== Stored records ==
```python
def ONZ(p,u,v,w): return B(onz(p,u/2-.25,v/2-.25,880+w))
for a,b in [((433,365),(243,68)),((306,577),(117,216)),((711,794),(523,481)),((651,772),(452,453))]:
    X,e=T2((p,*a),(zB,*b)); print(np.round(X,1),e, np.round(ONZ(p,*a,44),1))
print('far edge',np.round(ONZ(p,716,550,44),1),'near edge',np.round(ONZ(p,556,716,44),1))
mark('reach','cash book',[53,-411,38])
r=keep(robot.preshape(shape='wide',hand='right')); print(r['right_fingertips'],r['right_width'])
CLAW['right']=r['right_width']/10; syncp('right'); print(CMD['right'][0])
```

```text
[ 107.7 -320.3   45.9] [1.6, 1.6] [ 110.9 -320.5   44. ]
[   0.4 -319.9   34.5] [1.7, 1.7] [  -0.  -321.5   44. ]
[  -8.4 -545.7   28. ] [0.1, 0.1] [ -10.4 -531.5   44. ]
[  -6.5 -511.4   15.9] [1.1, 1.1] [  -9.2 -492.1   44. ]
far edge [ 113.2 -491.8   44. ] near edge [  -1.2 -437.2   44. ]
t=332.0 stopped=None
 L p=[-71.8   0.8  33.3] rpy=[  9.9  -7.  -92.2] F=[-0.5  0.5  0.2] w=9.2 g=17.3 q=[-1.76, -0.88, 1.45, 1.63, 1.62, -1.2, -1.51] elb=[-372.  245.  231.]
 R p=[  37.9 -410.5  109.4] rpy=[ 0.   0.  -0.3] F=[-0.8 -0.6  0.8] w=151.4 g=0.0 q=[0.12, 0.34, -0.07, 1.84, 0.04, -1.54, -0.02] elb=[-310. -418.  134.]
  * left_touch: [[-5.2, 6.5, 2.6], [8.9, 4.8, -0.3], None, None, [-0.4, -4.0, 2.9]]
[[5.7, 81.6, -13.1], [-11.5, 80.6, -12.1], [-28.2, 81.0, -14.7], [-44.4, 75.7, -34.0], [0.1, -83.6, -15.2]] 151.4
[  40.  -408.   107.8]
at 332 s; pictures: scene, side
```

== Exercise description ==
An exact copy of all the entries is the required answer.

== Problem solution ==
```python
def ONZ(p,u,v,w): return B(onz(p,u/2-.25,v/2-.25,880+w))
for a,b in [((433,365),(243,68)),((306,577),(117,216)),((711,794),(523,481)),((651,772),(452,453))]:
    X,e=T2((p,*a),(zB,*b)); print(np.round(X,1),e, np.round(ONZ(p,*a,44),1))
print('far edge',np.round(ONZ(p,716,550,44),1),'near edge',np.round(ONZ(p,556,716,44),1))
mark('reach','cash book',[53,-411,38])
r=keep(robot.preshape(shape='wide',hand='right')); print(r['right_fingertips'],r['right_width'])
CLAW['right']=r['right_width']/10; syncp('right'); print(CMD['right'][0])
```

```text
[ 107.7 -320.3   45.9] [1.6, 1.6] [ 110.9 -320.5   44. ]
[   0.4 -319.9   34.5] [1.7, 1.7] [  -0.  -321.5   44. ]
[  -8.4 -545.7   28. ] [0.1, 0.1] [ -10.4 -531.5   44. ]
[  -6.5 -511.4   15.9] [1.1, 1.1] [  -9.2 -492.1   44. ]
far edge [ 113.2 -491.8   44. ] near edge [  -1.2 -437.2   44. ]
t=332.0 stopped=None
 L p=[-71.8   0.8  33.3] rpy=[  9.9  -7.  -92.2] F=[-0.5  0.5  0.2] w=9.2 g=17.3 q=[-1.76, -0.88, 1.45, 1.63, 1.62, -1.2, -1.51] elb=[-372.  245.  231.]
 R p=[  37.9 -410.5  109.4] rpy=[ 0.   0.  -0.3] F=[-0.8 -0.6  0.8] w=151.4 g=0.0 q=[0.12, 0.34, -0.07, 1.84, 0.04, -1.54, -0.02] elb=[-310. -418.  134.]
  * left_touch: [[-5.2, 6.5, 2.6], [8.9, 4.8, -0.3], None, None, [-0.4, -4.0, 2.9]]
[[5.7, 81.6, -13.1], [-11.5, 80.6, -12.1], [-28.2, 81.0, -14.7], [-44.4, 75.7, -34.0], [0.1, -83.6, -15.2]] 151.4
[  40.  -408.   107.8]
at 332 s; pictures: scene, side
```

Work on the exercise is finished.